For eating, I do plan to keep track and maybe to a weight watchers program on-line. However, I think if I focus on trying to get at least 5 servings of fruits and vegetables in a day, that will stop me from eating more junk. This way I don't have to think as hard about my diet.

If I do nothing else but make sure I get more fruits and vegetables in and walk, I will lose weight because my physical output is more and my fatty intake is less. Yes there may be days I eat 5 fruits and vegetables and have a candy bar but theoretically if I am filling my stomach up with good foods I won't be as hungry for junk. Plus, the one day I have the candy bar won't kill me and psychologically I may need one candy bar day a month in order to feel like I am not torturing myself.

I do believe that it may take longer to lose weight. However, if I stick with these things I will lose weight over time and I have a greater chance of keeping the weight off. So, here's too success!!

Thursday, February 17, 2011

My Theme for 2011 - "Just Be"

The end of 2010 didn't go so well. To be honest it was a mix of blessings and curses. On the one hand we were able to go on a vacation to Tennessee which was nice but just before Christmas our foster placement had to go on to a new home because we were investigated. On top of it Jonny had some tremendous pressures from work this year. It looks like the first part of the new year is the same.

So, I decided that "Just Be" would be my theme. I think to me it signifies letting it all go and trying to live in the moment. The charges were unfounded and things were dropped. Jonny is a day away from stress relief. I am trying hard to use this time to focus on my relationship with Lily rather than obsess about having more children. There are just things out of my control so I am going to do something else rather than sit and obsess.

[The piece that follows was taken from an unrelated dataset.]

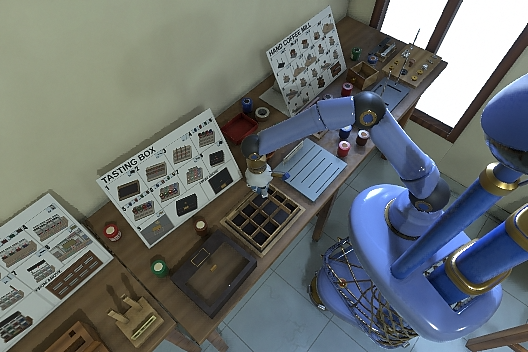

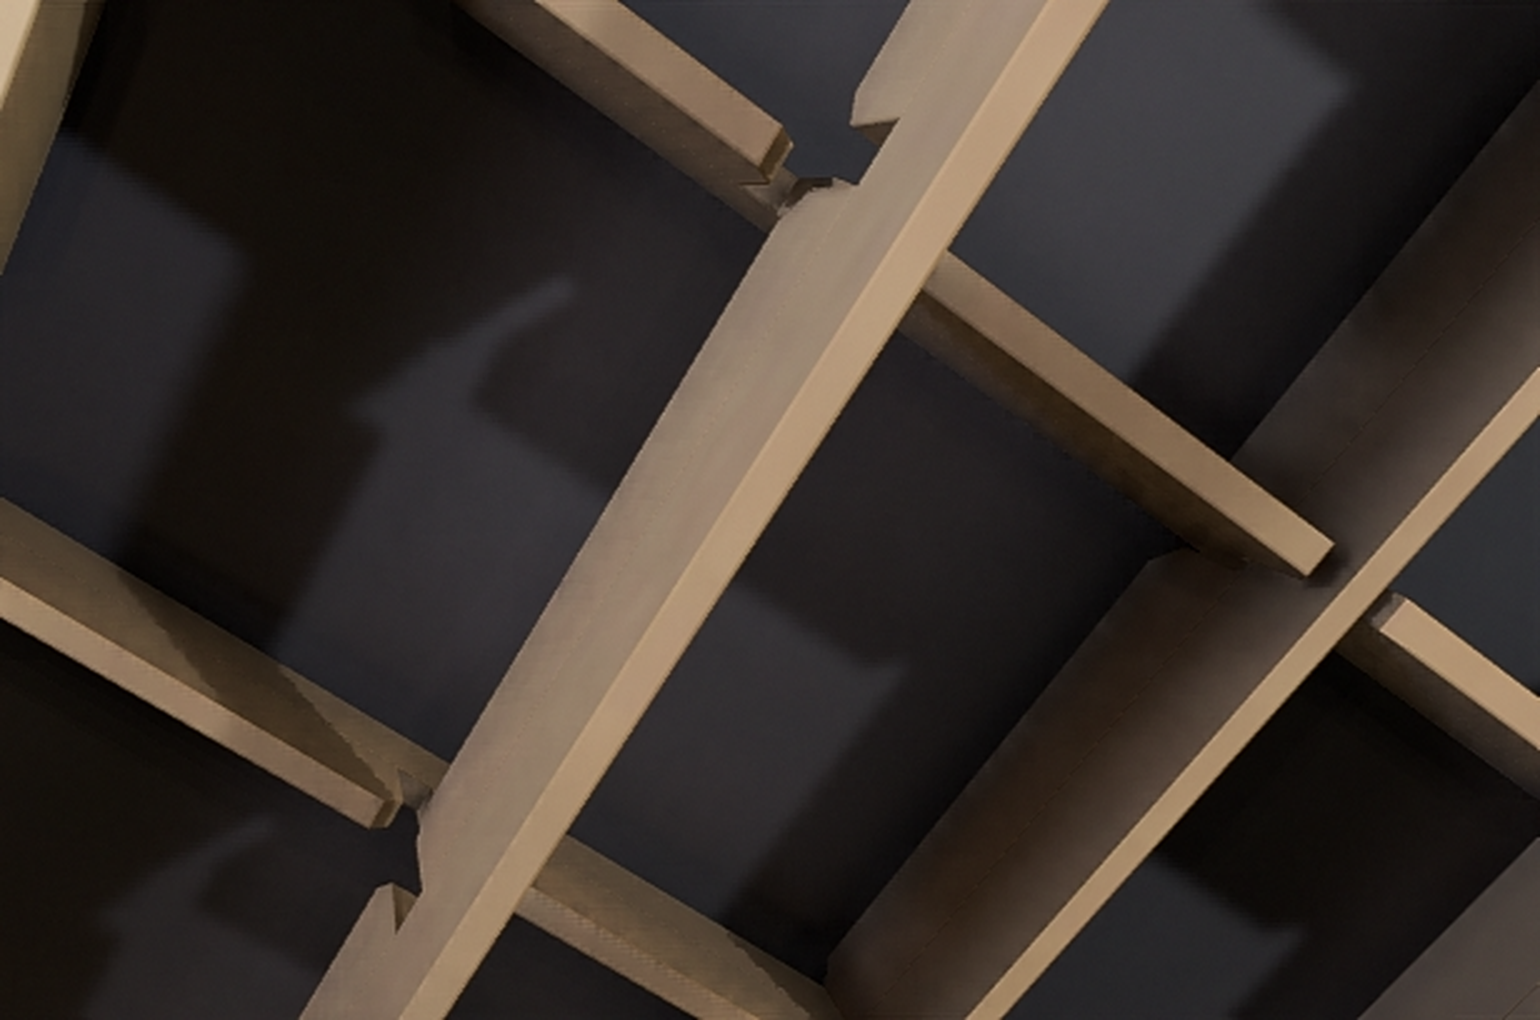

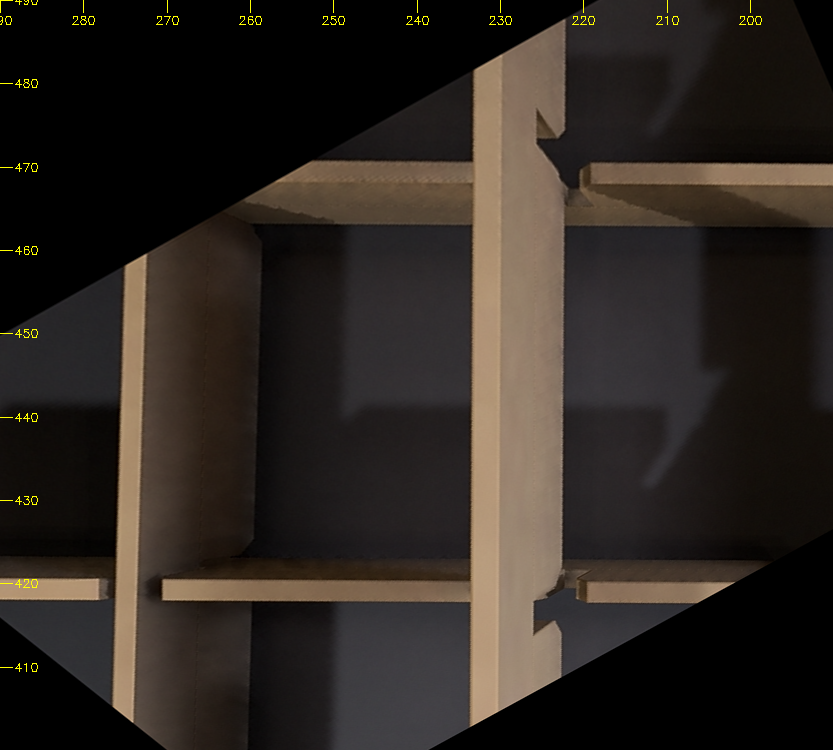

I have decided that their are just more important things. It's good to follow a dream but sometimes there are bumps in the road and you can't lose sight of the really important stuff. So part of "just being" I think I am going to do the following:

1. Listen to my body more - lately it is unhealthy and screaming for HELP!! I need to eat more healthy and exercise so I can get off my high blood pressure medication.

2. Listen to God more - Sometimes I forget I am not in control and I try to control the world. It's Gods world and I am a guest in it. Maybe if I listened more to what he wants things would go smoother

3. Hang out with my family - There is nothing better than spending time with the one's you love to show you just what the REALLY important things in life are.

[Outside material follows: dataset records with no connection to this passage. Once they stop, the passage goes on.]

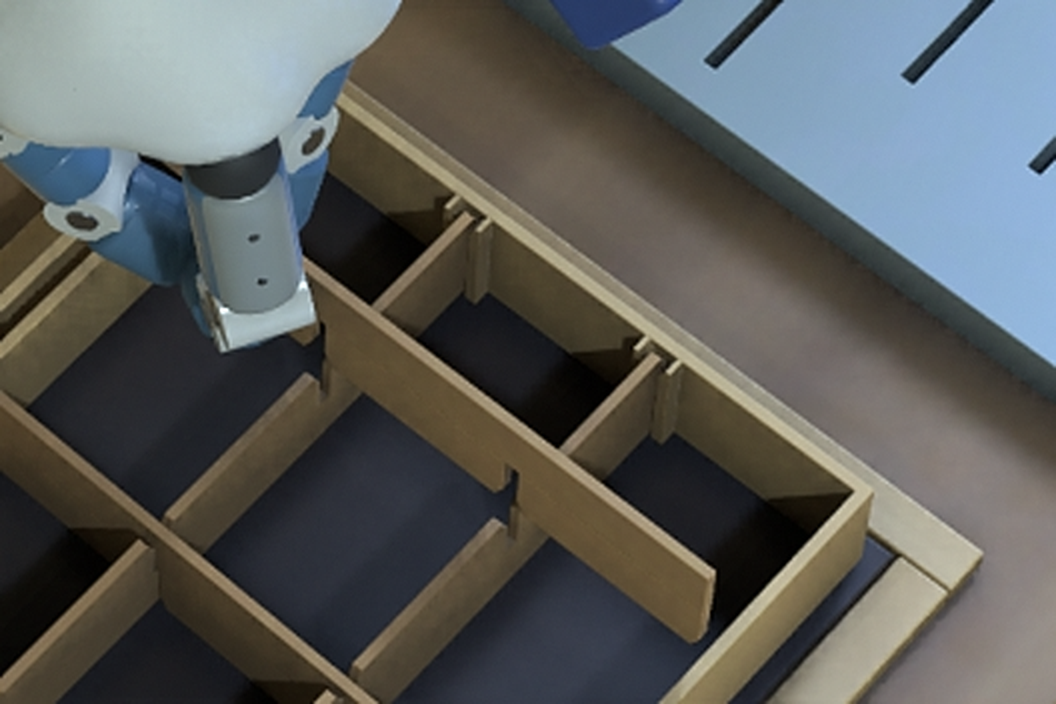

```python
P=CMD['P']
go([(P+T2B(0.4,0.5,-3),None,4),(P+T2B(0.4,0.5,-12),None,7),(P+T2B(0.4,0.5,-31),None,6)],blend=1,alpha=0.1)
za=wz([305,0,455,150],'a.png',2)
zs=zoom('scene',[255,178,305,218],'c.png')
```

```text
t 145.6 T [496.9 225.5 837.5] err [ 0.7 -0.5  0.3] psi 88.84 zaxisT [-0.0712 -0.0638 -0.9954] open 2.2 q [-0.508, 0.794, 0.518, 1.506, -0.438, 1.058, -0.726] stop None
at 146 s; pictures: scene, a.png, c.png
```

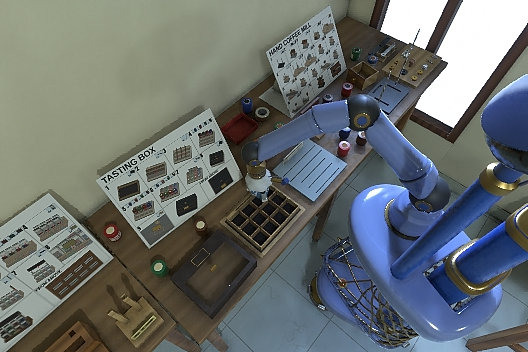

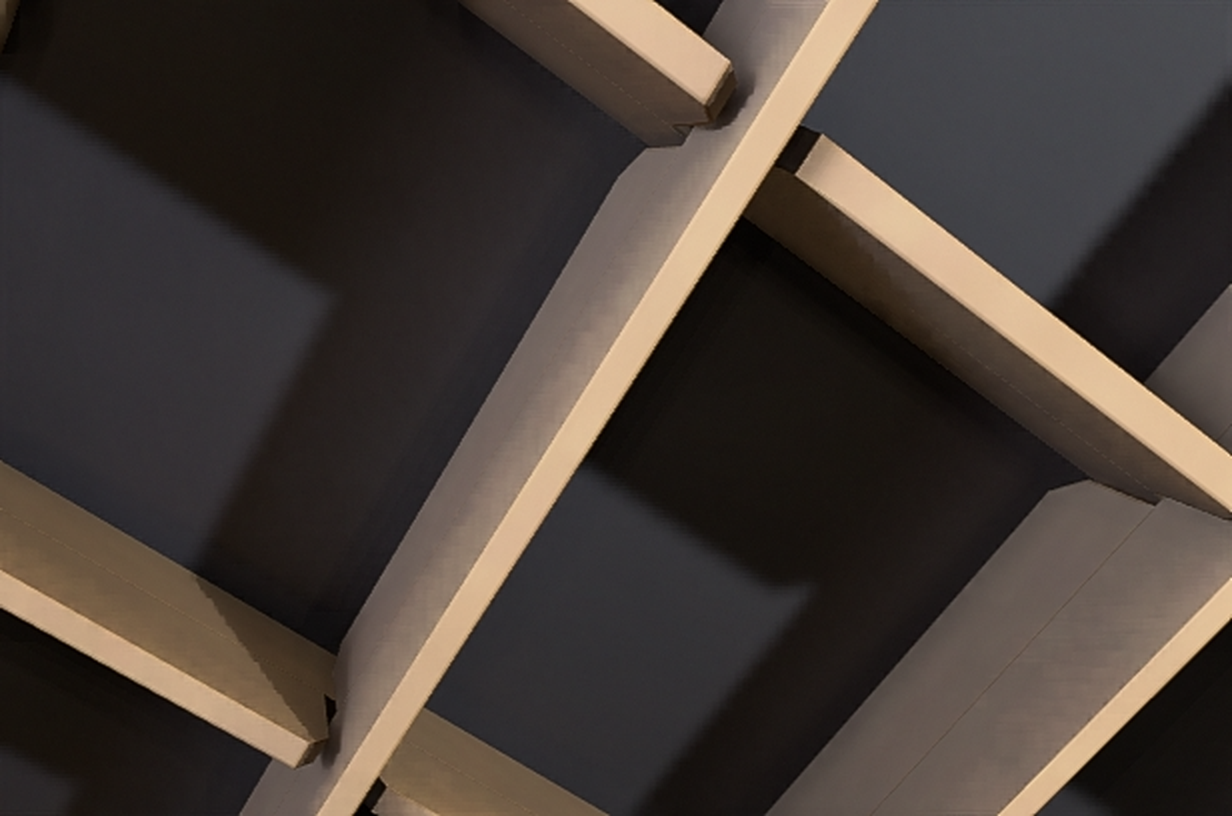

Wednesday, October 13, 2010

Ah the In's and Out's of being a foster parent!

Our newest arrival is a total joy! He is an awesome little boy who is definitely developing his own personality. Or maybe, he always had that personality but has been in shell shock and hasn't been able to express it until now. He is funny and loud and a total boy; it's really something we have to get used to. We have had all girls up until now so having Mr. Rough and Tumble has been a little adjustment for us, even for my husband.

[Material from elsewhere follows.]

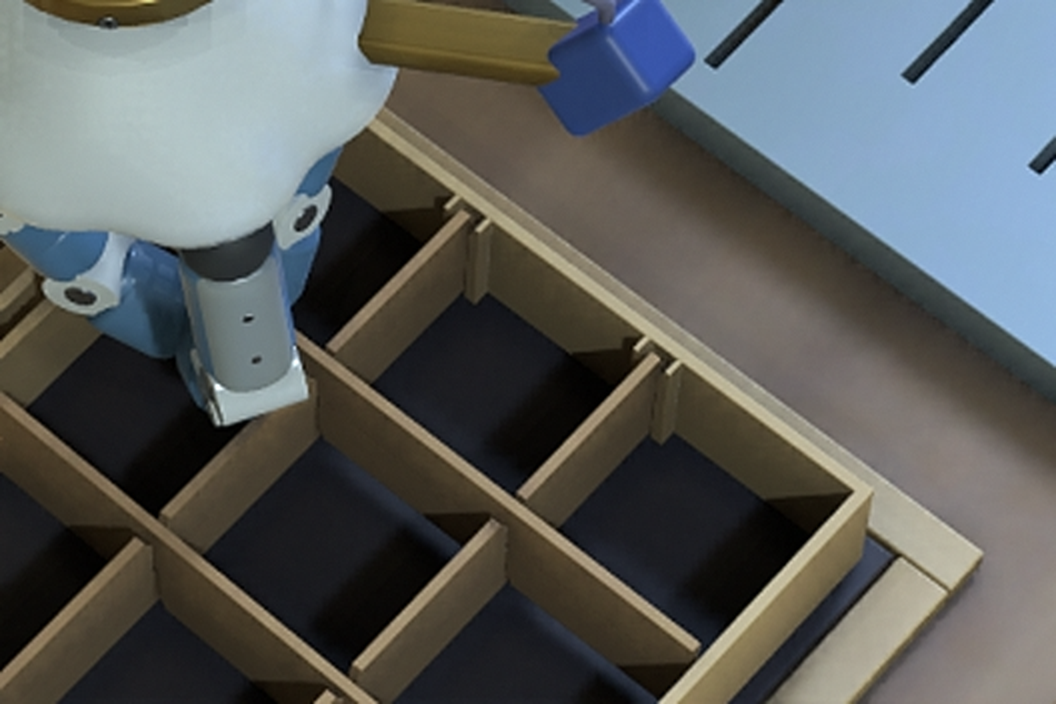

Luckily he eats well and sleeps well, mostly. He is basically a good kid even at 1 years old. You can pretty much tell he is not going to be the type that is real trouble. The hard part is that now that we are all adjusting, it will be a waiting game to see what his situation will turn out to be. It looks like his biological Mom and Dad have quite a bit of work to do. I don't want to wish for other people's down fall but I do really hope that our big guy gets to spend some time with us. It looks like at least six months and definitely longer if Mom and Dad can't seem to get it together. 

Right now my life is visits and paper work and visitations with bio-parents. I can't get a babysitter if I want to go out. I have to get permission to take him on vacation or even get his hair cut. Right now I can't imagine not having a social worker visit but if it's what I have to do to get this little one taken care of, you know I will be there to do it. How can I not?? He is such a love!